Staffing issues are also a challenge, in recruiting and retaining qualified staff. But that’s been a challenge across the medical field, she said.

But, Gardner said she’s excited to see where CCHD goes in the future and that there were positives to come out of the pandemic.

She said there’s now a better, though not full, understanding of what public health is and what they do on a regular basis, particularly from the County Commission and Board of Health.

“Not that they didn’t know but that’s been strengthened by this, on the necessity of a health department and an independent health department and the services we provide. I believe that’s in a much firmer stance now that when I took this position.”

She said that over the years she’s been the health officer, there’s been some internal restructuring at CCHD to create positions such as the deputy health officer, which didn’t exist previously.

The hardest part of leaving the job, Gardner said, is “one, I really believe in the mission of what the health department does and love the services we’re able to provide to the community. But it’s also the people who work here. They have that heart and that passion. They want to see our community safe and healthy and happy. That’s something I’m so proud to say I was part of. They’re still here and doing that. That’s what makes it a bittersweet departure. I will miss them.”

There have been national conversations over the last year or so as to whether the pandemic is causing people to leave public health or be drawn to the career field.

Gardner said she’s seen a bit of both.
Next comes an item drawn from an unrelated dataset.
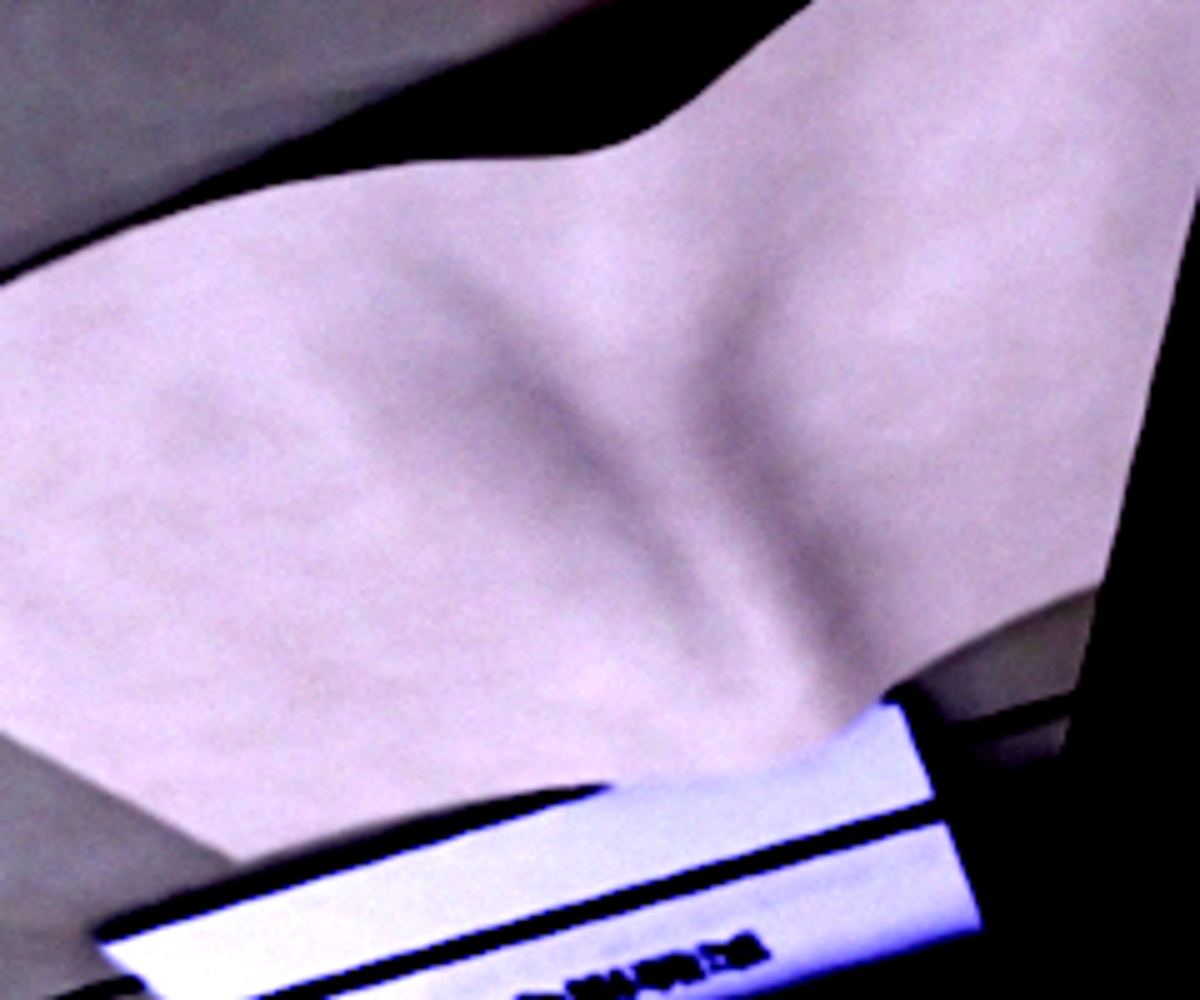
Change isn’t bad, she said, and new blood and fresh eyes can be advantagous to the CCHD and public health in general.

She said she’s seen burnout, but also who see the challenges and want to take them on.

“But my hope is ultimately that because public health got put more in the limelight that more people are attracted to going into it and got interested because of it.”

Gardner was named public health officer in November 2019, just months before the COVID pandemic hit the county.

At that point, Gardner had worked for 10 years at CCHD and most previously was the interim prevention services division manager and privacy officer.

The position had been vacant since Tanya Houston left to work for Alluvion in March 2019, though the county contracted with Alluvion for Houston to continue filling the health officer role until August 2019.

In 2019, county officials have had numerous discussions about the future of the city-county health department and over the summer, the county was moving forward with plans to outsource some public health functions to Alluvion.

Those plans crumbled when some county commissioners started asking for financial details from Alluvion and shortly thereafter, Alluvion withdrew from consideration in favor of other projects it was pursuing.

Over the summer of 2019, the city-county Board of Health, which governs the health department, wanted to hire a new health officer, but Commissioner Joe Briggs had reservations and during a September 2019 meeting presented financial figures to argue that the department was not sustainable as it’s currently structured. He said during that meeting he wanted discussions on outsourcing or reorganizing.

By the end of that September meeting, the consensus was to revise the health officer job description to include a core responsibility of reorganizing CCHD with a focus on prevention services and infectious disease.

After the job was revised, the county received six applicants, according to the Board of Health chairman in 2019.

The county did not revise the overall structure of CCHD since then.